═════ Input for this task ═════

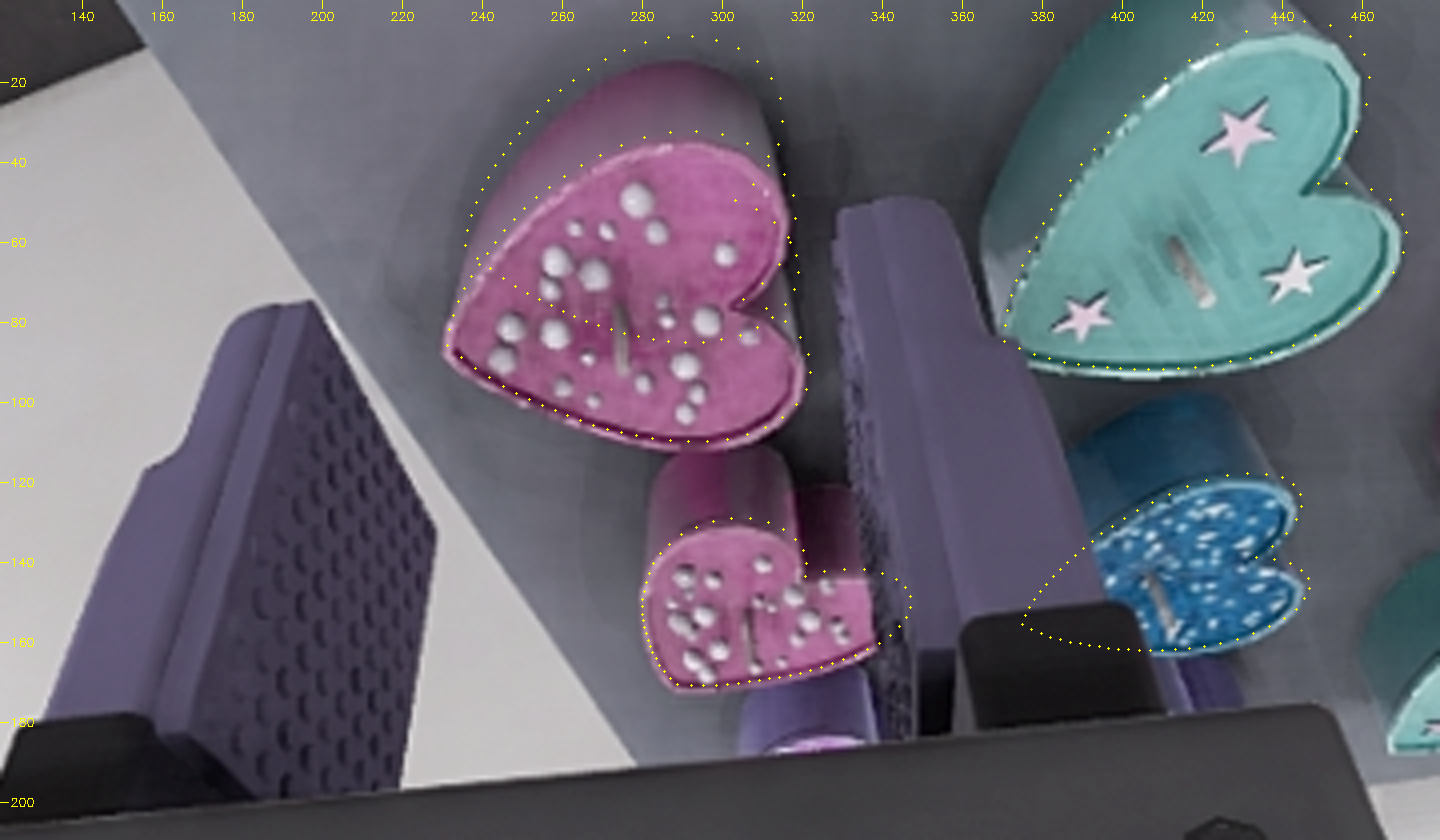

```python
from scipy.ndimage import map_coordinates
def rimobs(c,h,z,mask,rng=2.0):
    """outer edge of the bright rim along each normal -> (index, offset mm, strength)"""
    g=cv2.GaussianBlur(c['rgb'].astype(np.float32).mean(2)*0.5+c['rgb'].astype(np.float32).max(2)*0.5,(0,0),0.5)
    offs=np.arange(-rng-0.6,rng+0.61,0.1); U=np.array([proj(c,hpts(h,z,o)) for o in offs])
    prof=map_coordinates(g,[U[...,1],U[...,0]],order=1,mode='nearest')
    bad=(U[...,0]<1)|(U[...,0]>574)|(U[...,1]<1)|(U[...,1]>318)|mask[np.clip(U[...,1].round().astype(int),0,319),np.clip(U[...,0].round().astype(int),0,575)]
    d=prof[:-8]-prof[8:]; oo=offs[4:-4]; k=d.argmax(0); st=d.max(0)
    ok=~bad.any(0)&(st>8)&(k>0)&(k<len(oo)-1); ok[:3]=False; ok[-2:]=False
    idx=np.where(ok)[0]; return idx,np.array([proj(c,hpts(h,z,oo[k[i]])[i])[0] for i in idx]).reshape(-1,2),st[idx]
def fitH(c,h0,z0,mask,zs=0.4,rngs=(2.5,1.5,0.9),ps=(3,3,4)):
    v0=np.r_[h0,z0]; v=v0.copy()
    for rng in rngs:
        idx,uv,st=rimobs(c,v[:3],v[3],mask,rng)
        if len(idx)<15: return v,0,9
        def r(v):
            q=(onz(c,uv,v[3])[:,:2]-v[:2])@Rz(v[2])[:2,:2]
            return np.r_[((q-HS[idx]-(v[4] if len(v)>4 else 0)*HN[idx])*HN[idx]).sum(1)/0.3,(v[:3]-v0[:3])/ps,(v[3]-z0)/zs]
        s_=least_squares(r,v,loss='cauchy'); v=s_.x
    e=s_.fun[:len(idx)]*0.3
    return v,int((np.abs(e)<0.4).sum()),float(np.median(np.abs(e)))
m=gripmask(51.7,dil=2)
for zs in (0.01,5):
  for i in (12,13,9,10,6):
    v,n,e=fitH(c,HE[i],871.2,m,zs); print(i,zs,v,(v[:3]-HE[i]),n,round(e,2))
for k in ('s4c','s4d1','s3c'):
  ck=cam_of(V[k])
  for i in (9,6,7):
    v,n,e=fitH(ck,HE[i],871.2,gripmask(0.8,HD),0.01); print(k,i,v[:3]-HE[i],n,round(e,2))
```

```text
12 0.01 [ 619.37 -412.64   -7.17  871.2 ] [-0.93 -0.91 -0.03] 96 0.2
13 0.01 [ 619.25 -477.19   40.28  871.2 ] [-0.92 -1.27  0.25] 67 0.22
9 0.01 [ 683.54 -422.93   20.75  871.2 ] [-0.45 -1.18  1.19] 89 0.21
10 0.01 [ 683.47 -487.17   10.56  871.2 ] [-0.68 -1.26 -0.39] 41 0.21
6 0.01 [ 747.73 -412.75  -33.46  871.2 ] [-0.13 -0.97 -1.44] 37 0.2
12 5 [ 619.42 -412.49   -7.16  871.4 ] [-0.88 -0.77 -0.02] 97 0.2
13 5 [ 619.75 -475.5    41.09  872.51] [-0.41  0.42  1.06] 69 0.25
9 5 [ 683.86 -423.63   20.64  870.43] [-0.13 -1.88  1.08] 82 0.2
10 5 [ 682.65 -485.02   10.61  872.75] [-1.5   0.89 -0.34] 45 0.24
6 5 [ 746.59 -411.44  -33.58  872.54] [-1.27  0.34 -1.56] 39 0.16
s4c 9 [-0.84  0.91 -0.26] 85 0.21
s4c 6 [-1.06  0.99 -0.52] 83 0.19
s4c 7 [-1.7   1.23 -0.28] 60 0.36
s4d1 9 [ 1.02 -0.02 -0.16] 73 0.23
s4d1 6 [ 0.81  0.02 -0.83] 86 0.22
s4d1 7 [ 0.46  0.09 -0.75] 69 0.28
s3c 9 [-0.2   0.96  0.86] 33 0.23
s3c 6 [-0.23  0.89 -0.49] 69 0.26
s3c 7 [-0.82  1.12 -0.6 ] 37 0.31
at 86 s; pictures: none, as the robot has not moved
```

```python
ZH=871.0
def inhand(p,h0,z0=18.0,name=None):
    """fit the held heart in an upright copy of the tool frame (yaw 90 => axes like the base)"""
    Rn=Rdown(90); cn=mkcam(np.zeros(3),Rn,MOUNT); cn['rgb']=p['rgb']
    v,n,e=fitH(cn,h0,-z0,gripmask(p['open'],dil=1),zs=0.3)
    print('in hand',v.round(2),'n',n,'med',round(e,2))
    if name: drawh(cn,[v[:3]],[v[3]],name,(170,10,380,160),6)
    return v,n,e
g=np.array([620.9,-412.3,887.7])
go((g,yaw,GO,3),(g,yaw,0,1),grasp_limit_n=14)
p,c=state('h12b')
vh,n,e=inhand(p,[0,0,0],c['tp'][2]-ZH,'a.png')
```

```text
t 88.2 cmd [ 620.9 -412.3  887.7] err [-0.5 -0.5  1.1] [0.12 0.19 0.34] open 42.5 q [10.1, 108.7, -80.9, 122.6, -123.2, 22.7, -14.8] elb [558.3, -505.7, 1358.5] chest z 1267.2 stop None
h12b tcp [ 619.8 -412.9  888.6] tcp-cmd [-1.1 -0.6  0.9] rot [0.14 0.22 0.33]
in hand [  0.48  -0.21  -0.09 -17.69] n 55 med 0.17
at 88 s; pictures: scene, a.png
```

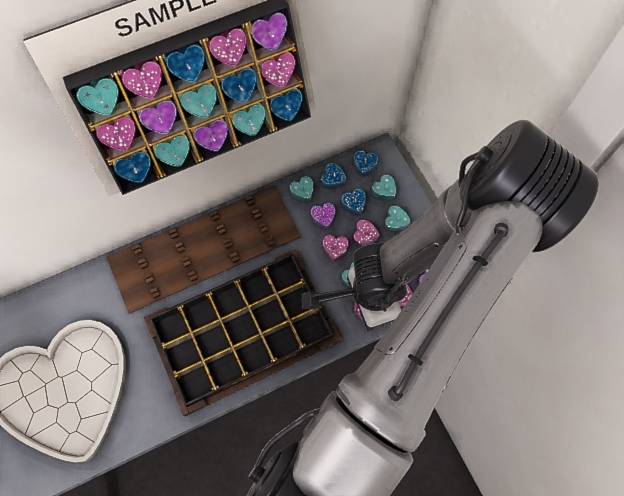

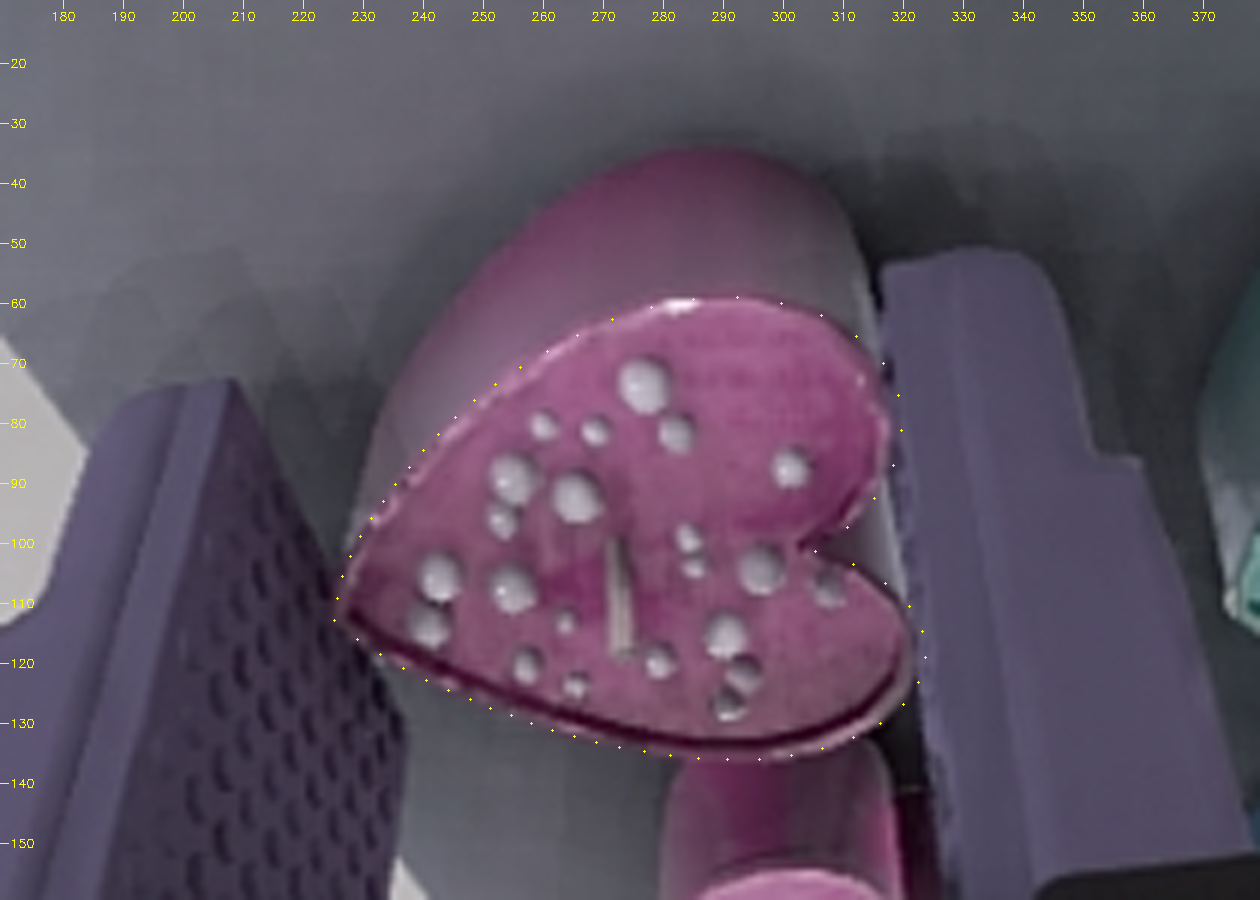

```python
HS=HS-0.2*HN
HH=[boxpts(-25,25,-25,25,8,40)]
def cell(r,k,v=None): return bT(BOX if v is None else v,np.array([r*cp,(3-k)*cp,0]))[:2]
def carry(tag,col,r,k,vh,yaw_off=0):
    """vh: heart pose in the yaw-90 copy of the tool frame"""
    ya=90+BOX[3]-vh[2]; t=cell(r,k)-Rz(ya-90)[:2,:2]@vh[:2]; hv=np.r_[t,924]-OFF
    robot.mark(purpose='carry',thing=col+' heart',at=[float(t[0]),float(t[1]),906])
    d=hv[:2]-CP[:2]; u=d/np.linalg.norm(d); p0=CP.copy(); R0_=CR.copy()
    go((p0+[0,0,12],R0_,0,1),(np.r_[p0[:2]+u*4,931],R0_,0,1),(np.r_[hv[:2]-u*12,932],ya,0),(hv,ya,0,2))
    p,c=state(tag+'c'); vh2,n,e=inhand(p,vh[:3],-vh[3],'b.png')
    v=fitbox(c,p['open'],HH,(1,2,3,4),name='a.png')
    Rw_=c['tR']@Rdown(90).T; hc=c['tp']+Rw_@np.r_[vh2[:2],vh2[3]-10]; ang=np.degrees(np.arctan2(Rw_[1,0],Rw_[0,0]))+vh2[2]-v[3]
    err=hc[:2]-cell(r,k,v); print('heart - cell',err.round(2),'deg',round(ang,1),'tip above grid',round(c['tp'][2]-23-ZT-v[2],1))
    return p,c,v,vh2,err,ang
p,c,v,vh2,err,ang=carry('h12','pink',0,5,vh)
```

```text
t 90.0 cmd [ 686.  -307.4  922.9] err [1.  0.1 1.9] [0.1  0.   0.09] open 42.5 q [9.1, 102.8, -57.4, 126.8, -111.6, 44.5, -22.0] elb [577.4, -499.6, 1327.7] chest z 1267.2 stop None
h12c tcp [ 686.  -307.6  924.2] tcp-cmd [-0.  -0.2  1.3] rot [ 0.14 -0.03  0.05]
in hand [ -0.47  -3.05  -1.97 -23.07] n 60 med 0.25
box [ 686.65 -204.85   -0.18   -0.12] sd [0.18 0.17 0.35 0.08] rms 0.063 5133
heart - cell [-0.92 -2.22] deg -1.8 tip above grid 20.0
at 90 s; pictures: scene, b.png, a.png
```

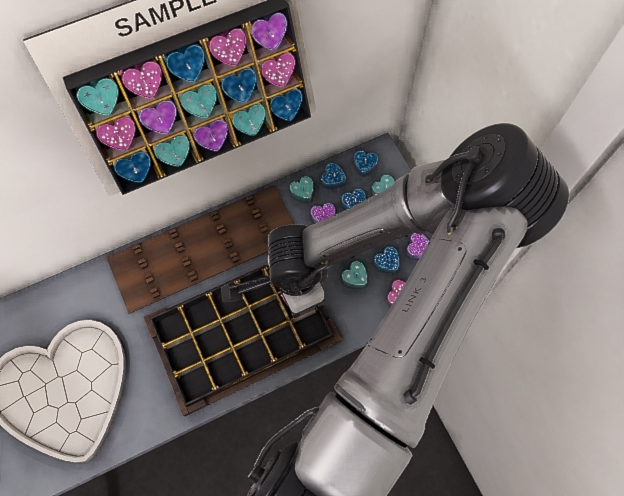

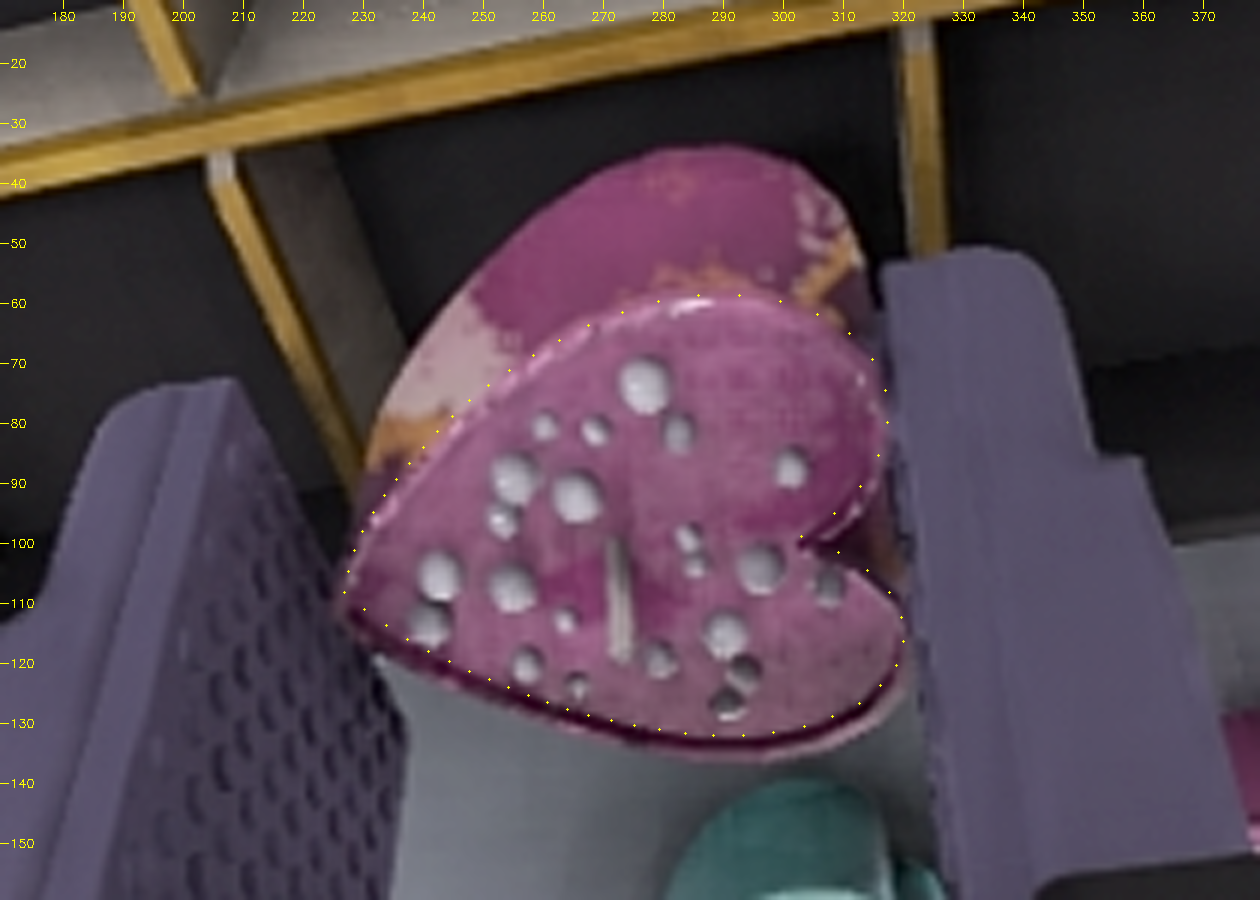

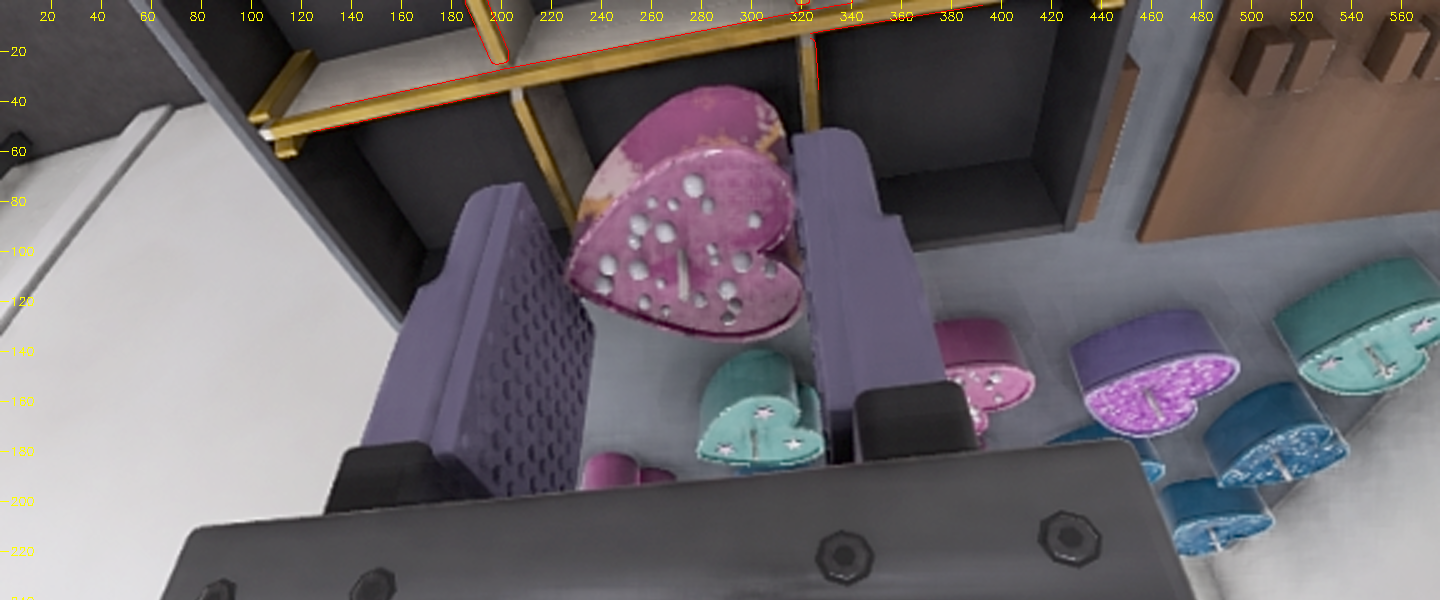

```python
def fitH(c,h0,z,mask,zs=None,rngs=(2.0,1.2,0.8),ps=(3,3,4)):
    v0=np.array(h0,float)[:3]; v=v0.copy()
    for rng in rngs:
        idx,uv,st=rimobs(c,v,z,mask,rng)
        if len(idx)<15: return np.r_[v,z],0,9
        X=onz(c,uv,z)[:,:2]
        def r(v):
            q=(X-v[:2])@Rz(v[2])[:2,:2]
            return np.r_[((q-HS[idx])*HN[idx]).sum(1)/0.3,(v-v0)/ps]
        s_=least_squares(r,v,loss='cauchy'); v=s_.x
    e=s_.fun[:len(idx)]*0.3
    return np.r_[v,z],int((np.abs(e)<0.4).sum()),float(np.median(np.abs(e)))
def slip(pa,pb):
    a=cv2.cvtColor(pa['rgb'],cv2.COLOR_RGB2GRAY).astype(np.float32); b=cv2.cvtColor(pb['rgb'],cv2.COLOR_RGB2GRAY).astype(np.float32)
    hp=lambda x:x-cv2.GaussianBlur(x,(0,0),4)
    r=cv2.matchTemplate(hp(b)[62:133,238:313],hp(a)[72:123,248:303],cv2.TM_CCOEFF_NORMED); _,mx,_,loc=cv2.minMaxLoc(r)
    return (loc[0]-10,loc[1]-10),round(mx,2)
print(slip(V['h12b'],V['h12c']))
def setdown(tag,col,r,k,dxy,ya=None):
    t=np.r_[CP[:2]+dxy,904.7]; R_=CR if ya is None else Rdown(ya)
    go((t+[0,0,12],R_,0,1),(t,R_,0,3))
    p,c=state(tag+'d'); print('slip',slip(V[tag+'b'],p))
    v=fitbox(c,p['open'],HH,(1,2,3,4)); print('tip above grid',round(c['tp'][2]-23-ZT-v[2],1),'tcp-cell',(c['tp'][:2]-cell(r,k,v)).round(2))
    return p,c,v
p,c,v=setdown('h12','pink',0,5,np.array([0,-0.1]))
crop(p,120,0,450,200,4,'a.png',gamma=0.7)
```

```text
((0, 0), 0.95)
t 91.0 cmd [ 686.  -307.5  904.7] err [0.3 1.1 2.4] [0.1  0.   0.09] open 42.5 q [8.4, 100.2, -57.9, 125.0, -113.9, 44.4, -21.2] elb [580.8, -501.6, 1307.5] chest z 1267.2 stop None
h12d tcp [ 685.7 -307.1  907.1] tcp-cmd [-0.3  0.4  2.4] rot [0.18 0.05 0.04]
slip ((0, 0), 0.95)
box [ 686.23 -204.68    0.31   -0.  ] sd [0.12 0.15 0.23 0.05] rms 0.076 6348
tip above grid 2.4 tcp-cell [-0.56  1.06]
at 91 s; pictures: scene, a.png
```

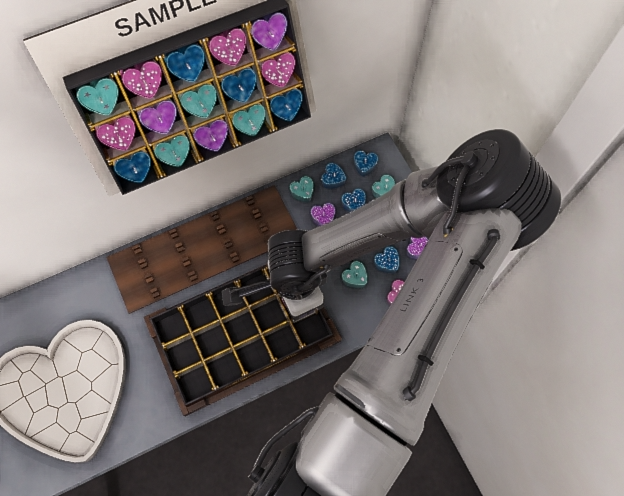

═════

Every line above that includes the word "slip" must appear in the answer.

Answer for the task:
def slip(pa,pb):
print(slip(V['h12b'],V['h12c']))
    p,c=state(tag+'d'); print('slip',slip(V[tag+'b'],p))
slip ((0, 0), 0.95)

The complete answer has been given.